Those immediately recognizable, Guitar Hero territory songs have become the linchpins of The Colour and the Shape — “My Hero,” “Monkey Wrench,” and “Everlong,” as it happens, are spaced out rather evenly across the album, the mission statement type songs around which the whole thing revolves. But the stuff that comes in between is nearly as strong, with The Colour and the Shape being more consistent than any Foo Fighters record, perhaps aside from There Is Nothing Left to Lose. “Hey, Johnny Park!” and “My Poor Brain” show the band as absolute masters of the quiet/loud moves, the latter particularly memorable for shifting between falsely blissful verses faintly cooed by Grohl into some of the band’s heaviest music. There’s the pissed-off swagger of “Wind Up,” a song that takes on media and pop criticism culture in a way that ties back to the strains of a personal relationship. There’s the overwhelming conclusion of “New Way Home,” the best album closer they’ve ever had, and a song that should be ranked amongst their strongest.

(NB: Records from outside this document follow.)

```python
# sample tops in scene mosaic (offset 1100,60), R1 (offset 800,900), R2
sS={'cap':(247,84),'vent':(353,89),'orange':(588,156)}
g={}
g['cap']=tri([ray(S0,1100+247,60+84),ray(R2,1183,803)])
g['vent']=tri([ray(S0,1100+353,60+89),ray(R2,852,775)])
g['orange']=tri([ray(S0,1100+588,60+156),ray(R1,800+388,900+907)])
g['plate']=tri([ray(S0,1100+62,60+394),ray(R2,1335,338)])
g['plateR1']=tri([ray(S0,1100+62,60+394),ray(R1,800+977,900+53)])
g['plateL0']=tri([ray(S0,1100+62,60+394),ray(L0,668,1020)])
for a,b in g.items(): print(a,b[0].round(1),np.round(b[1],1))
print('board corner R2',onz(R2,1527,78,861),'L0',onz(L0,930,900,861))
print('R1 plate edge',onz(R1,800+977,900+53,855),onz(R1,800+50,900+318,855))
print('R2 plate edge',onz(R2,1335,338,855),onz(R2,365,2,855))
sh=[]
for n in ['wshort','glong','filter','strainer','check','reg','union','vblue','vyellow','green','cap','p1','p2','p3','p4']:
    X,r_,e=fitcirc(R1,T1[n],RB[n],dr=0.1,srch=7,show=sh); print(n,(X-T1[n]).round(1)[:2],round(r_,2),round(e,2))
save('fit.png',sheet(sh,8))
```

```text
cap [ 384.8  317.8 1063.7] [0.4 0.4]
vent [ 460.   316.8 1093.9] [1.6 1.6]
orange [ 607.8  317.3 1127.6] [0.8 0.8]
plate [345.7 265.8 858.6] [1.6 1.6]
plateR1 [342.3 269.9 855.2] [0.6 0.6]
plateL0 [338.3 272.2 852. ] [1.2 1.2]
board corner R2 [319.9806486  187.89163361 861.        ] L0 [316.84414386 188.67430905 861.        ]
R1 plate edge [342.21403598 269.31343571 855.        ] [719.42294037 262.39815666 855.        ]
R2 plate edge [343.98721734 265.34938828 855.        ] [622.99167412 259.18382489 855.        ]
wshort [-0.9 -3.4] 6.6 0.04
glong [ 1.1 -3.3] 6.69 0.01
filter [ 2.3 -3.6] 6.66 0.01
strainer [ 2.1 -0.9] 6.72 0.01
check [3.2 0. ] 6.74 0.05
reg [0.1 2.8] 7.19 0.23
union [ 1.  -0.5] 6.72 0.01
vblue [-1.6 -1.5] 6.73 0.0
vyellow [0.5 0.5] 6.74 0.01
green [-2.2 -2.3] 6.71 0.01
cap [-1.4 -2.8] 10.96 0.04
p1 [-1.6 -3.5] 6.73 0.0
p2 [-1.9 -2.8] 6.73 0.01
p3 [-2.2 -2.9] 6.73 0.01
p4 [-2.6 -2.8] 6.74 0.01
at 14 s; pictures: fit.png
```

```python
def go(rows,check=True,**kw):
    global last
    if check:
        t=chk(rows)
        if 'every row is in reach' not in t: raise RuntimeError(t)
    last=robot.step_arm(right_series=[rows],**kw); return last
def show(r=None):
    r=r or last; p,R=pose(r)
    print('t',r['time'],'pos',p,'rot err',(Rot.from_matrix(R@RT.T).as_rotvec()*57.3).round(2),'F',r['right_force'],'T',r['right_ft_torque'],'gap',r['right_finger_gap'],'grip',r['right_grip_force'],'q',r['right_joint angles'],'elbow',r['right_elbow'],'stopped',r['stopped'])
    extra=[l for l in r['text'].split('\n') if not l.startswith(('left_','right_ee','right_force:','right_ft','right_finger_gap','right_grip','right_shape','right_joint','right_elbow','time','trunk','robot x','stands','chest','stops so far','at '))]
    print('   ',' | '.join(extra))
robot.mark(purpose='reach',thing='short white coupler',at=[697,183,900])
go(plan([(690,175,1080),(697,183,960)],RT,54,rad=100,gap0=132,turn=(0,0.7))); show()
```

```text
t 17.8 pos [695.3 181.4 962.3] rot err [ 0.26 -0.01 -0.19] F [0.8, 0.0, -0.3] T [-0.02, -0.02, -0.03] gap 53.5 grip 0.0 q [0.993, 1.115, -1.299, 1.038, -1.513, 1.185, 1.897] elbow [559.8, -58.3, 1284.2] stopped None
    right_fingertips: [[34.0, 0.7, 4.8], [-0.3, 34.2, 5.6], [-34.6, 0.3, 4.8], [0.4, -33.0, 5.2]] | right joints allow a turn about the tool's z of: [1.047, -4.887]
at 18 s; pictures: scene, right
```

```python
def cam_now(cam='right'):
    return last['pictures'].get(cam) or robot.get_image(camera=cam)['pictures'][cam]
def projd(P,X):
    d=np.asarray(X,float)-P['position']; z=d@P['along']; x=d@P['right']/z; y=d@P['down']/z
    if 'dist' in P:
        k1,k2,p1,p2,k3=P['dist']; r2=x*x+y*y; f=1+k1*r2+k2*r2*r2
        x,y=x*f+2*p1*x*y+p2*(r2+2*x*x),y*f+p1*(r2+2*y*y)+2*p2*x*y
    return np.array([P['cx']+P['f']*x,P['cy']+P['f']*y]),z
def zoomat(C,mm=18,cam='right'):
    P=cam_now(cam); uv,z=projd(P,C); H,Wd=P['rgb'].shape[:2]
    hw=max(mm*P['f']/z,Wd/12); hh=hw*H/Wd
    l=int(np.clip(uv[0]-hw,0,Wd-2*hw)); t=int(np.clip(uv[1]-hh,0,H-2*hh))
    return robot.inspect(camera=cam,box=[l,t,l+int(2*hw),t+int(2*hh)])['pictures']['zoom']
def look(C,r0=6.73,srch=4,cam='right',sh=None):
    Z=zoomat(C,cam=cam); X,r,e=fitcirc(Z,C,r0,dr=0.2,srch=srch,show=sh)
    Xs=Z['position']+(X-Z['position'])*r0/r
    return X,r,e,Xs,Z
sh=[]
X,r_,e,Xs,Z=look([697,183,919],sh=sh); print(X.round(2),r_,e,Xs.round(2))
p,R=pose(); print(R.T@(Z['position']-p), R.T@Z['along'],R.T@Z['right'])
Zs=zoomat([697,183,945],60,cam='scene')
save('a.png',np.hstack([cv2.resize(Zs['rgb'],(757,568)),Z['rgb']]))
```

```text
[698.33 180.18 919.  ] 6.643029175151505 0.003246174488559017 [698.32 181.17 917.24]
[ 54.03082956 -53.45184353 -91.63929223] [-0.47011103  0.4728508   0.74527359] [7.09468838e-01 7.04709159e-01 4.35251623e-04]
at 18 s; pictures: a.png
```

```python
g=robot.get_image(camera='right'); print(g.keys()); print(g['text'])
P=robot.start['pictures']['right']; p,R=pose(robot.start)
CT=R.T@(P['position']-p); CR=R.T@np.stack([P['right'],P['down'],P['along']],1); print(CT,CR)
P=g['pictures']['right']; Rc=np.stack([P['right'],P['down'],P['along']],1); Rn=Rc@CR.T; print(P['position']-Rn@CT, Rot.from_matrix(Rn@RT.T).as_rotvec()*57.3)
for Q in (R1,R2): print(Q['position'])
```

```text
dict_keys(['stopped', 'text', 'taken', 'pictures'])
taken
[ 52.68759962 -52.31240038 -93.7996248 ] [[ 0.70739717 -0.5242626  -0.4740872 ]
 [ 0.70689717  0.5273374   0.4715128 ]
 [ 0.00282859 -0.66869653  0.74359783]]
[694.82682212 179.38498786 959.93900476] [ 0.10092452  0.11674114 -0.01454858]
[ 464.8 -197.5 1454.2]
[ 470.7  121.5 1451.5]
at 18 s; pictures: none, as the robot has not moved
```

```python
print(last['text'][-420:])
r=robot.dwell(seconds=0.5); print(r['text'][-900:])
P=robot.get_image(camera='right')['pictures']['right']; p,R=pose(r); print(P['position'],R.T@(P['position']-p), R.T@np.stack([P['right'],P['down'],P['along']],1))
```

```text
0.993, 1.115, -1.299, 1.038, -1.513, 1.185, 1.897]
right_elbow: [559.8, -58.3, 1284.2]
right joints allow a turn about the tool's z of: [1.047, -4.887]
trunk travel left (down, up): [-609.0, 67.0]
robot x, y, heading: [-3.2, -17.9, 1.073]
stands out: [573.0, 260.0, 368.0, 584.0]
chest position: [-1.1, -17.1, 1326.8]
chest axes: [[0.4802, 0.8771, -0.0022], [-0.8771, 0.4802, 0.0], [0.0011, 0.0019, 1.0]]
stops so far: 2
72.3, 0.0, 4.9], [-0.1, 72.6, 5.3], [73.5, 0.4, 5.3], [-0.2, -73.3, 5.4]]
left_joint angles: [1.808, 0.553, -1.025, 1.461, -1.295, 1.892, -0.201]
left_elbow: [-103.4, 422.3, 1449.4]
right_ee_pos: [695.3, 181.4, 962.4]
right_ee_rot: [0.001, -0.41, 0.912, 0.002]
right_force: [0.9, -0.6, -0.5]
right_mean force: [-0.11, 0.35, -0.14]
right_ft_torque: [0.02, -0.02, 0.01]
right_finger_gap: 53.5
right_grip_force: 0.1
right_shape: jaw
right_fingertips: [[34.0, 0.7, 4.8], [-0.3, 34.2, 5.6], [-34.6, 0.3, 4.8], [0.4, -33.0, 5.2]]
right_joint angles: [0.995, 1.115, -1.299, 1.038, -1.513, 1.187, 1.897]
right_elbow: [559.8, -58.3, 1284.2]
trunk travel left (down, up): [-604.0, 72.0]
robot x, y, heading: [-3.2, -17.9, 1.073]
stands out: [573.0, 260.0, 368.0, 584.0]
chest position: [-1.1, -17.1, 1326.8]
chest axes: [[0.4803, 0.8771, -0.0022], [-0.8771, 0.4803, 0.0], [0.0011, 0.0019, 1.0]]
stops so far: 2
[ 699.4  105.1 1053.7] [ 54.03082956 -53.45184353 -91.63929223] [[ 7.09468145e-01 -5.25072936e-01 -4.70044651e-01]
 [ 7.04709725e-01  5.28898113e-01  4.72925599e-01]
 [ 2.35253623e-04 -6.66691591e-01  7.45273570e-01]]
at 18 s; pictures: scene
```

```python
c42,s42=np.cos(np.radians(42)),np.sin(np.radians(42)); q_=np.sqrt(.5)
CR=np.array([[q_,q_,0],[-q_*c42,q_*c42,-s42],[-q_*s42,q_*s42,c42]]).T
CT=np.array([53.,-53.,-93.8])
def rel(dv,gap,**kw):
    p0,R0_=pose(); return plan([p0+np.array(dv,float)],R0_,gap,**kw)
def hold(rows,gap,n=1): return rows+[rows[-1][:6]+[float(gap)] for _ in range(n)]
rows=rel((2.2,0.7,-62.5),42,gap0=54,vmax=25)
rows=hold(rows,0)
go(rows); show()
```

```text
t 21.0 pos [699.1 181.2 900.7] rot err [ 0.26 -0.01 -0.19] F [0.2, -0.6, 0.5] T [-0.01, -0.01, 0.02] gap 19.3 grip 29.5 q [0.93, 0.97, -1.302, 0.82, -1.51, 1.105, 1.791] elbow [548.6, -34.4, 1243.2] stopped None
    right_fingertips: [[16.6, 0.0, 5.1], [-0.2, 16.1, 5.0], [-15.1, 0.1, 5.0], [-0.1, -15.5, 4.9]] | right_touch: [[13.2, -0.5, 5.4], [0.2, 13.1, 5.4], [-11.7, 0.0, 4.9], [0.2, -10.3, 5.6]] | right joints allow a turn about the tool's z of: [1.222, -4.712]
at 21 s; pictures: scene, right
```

To return to the hits for the moment: there’s also “Everlong.” In short, “Everlong” is the best song Grohl has ever written, one of the quintessential modern rock songs, and a master class in creating dramatic push and pull, in crafting an anthem that is just big enough without over-reaching. Everything about the song is structured perfectly, the opening clean-toned guitar continuing to ride underneath the heavier main riff, forming a sort of dual pulse (or triple, if you count the song’s propulsive hi-hat work). There’s so much going on here, and yet it moves along gracefully, subtly, so that when the big chorus hits it feels a logical extension of that verse’s push, not a sudden and unearned bid for the life-changing chorus. “If everything could ever feel this real forever/ If anything could ever be this good again/ The only thing I’ll ever ask of you/ You’ve got to promise not to stop when I say when,” Grohl sings on the chorus. It’s the kind of lyric you put into a song you know will define you. It’s the kind of lyric you write when you’ve poured forth everything, and you know, deep-down, you’ve recorded your classic album.